Do we need to know what salary you’re on?

salaries and the gender pay gap

Well over three-quarters of UK firms pay their male staff more than their female workers’,
according to a recent BBC article.

We all know that the Gender Pay Gap is unfair and needs to be rectified and we could say that New York and California are leading the way, as they have already banned the practice of asking applicants about previous or current pay. (BBC) We look at the issue of salaries and the gender pay gap.

This raises the really interesting question of why we have to declare current salaries. If you’re in a job that is paying below average, for male or female, why should you have to tell a potential employer what that salary is? Is our fascination with current salaries fuelling the gender pay gap?

By revealing you’re currently on a lower wage invites them to offer you a lower wage than perhaps they were considering. It may also make them question why you’re on the lower salary. They might think it’s a reflection of your capabilities – they might start to question if you’re right for the role after all.

The Young Woman’s Charity Trust, suggest that, ‘The practice of many firms of asking job applicants what they currently earn is partly to blame for trapping women on low pay.’

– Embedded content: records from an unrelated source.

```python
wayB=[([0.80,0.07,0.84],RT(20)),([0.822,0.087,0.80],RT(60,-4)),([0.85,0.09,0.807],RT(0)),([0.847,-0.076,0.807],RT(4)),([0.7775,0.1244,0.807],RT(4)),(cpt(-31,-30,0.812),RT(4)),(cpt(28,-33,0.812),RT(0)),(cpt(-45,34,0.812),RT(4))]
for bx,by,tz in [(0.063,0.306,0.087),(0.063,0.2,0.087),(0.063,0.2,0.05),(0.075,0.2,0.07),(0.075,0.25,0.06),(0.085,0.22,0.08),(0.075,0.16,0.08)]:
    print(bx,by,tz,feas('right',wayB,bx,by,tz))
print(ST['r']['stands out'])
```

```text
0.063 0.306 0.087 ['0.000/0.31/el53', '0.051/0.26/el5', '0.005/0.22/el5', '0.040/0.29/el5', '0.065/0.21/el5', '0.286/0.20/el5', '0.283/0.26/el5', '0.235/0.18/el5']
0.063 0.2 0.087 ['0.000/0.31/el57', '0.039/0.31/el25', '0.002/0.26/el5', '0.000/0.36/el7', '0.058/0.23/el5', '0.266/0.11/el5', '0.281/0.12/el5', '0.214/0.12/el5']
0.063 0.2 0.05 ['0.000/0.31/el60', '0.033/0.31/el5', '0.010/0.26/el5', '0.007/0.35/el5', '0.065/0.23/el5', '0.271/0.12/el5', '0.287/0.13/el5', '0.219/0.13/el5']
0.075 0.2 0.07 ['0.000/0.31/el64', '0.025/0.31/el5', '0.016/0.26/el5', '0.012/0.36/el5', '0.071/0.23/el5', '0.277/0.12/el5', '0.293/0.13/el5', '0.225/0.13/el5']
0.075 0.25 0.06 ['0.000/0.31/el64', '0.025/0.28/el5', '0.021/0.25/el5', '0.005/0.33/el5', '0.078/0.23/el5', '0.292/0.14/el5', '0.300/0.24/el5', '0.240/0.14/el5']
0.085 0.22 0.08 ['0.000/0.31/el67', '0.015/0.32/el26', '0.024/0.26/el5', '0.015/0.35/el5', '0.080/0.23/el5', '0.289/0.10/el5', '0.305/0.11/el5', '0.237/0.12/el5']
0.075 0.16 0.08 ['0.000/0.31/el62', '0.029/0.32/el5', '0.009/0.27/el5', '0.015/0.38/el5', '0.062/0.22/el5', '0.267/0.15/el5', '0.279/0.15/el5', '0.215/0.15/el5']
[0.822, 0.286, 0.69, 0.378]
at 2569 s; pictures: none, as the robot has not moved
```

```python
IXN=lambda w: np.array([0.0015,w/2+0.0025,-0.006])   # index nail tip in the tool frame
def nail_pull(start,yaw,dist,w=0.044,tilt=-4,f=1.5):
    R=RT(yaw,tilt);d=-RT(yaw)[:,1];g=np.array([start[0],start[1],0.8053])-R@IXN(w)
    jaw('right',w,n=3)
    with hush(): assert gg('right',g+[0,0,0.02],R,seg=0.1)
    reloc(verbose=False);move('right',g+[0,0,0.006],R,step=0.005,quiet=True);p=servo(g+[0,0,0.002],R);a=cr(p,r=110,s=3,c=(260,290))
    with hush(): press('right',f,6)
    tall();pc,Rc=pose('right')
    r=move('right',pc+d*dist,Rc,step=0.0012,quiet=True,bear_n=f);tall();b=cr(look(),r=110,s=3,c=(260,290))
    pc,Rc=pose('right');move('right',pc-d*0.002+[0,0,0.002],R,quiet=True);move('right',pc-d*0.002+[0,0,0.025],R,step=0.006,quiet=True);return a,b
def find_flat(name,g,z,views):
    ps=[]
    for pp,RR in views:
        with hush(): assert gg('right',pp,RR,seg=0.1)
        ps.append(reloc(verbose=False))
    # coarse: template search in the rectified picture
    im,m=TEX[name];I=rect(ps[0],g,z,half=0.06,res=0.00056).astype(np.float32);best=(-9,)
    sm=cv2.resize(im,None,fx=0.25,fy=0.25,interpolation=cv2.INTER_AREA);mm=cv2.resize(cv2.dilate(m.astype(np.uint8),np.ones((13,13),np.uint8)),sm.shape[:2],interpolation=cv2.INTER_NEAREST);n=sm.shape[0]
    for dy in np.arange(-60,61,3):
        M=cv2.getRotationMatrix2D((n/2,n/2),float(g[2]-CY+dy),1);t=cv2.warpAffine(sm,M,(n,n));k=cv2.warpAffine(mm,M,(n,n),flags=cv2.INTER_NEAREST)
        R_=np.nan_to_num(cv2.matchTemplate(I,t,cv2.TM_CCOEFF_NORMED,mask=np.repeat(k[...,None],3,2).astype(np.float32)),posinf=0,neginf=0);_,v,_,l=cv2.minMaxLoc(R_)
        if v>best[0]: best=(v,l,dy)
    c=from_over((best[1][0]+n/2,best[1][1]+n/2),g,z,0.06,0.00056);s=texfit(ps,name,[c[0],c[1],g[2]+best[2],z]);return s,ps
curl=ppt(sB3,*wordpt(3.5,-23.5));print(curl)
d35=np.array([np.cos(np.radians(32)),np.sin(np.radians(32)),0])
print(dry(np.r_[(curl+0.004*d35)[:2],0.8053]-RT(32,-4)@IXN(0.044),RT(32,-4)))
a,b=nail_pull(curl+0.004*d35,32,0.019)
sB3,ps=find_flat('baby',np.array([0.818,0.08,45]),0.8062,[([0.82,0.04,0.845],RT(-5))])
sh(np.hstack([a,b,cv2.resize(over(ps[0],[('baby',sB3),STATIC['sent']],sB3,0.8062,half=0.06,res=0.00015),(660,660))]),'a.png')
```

They recommend that all job adverts include a salary, or salary band, so there is more transparency and less wiggle room for employers to lower the offering. This can only be a good think – as at the end of the day if a potential employer values you, they should offer the wage to reflect this. They should offer a salary that they believe you’re worth, not try to trim a few pounds off their recruitment budget.

The other downside to employers offering a lower starter salary of course, is that this instantly sends a negative message to the candidate. They might start to think, ‘Is that all they think I’m worth? Why aren’t they offering the full salary that’s offered?’
This starts the relationship off, (if it does get any further) on a negative note.

Not the best start to any working relationship.

So let’s keep it simple, not waste time – and most importantly make sure you get the best candidates.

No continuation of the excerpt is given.